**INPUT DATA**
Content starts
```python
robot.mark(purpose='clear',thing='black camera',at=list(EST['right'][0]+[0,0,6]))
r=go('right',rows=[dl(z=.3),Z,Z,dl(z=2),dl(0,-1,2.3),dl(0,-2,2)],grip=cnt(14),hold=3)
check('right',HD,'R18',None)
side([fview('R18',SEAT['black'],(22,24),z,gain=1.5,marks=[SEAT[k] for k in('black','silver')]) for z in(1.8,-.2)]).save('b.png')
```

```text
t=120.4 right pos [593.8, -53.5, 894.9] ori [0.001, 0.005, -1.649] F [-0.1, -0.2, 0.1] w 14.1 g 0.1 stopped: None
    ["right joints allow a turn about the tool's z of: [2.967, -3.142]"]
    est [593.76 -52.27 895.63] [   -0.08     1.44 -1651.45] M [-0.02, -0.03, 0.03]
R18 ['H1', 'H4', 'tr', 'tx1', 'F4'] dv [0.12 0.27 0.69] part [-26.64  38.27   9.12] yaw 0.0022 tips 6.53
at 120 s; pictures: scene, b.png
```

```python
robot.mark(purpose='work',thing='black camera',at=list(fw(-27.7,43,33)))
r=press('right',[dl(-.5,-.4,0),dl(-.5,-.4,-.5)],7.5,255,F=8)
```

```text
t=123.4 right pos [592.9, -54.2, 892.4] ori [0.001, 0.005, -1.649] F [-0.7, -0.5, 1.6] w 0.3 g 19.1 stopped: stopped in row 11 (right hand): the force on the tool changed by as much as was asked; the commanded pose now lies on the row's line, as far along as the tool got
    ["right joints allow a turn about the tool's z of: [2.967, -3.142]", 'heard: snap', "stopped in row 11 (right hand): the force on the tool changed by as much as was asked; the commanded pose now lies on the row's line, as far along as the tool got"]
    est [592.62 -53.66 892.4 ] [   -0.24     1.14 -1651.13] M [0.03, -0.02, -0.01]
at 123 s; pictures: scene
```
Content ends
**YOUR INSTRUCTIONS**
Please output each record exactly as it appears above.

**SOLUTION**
```python
robot.mark(purpose='clear',thing='black camera',at=list(EST['right'][0]+[0,0,6]))
r=go('right',rows=[dl(z=.3),Z,Z,dl(z=2),dl(0,-1,2.3),dl(0,-2,2)],grip=cnt(14),hold=3)
check('right',HD,'R18',None)
side([fview('R18',SEAT['black'],(22,24),z,gain=1.5,marks=[SEAT[k] for k in('black','silver')]) for z in(1.8,-.2)]).save('b.png')
```

```text
t=120.4 right pos [593.8, -53.5, 894.9] ori [0.001, 0.005, -1.649] F [-0.1, -0.2, 0.1] w 14.1 g 0.1 stopped: None
    ["right joints allow a turn about the tool's z of: [2.967, -3.142]"]
    est [593.76 -52.27 895.63] [   -0.08     1.44 -1651.45] M [-0.02, -0.03, 0.03]
R18 ['H1', 'H4', 'tr', 'tx1', 'F4'] dv [0.12 0.27 0.69] part [-26.64  38.27   9.12] yaw 0.0022 tips 6.53
at 120 s; pictures: scene, b.png
```

```python
robot.mark(purpose='work',thing='black camera',at=list(fw(-27.7,43,33)))
r=press('right',[dl(-.5,-.4,0),dl(-.5,-.4,-.5)],7.5,255,F=8)
```

```text
t=123.4 right pos [592.9, -54.2, 892.4] ori [0.001, 0.005, -1.649] F [-0.7, -0.5, 1.6] w 0.3 g 19.1 stopped: stopped in row 11 (right hand): the force on the tool changed by as much as was asked; the commanded pose now lies on the row's line, as far along as the tool got
    ["right joints allow a turn about the tool's z of: [2.967, -3.142]", 'heard: snap', "stopped in row 11 (right hand): the force on the tool changed by as much as was asked; the commanded pose now lies on the row's line, as far along as the tool got"]
    est [592.62 -53.66 892.4 ] [   -0.24     1.14 -1651.13] M [0.03, -0.02, -0.01]
at 123 s; pictures: scene
```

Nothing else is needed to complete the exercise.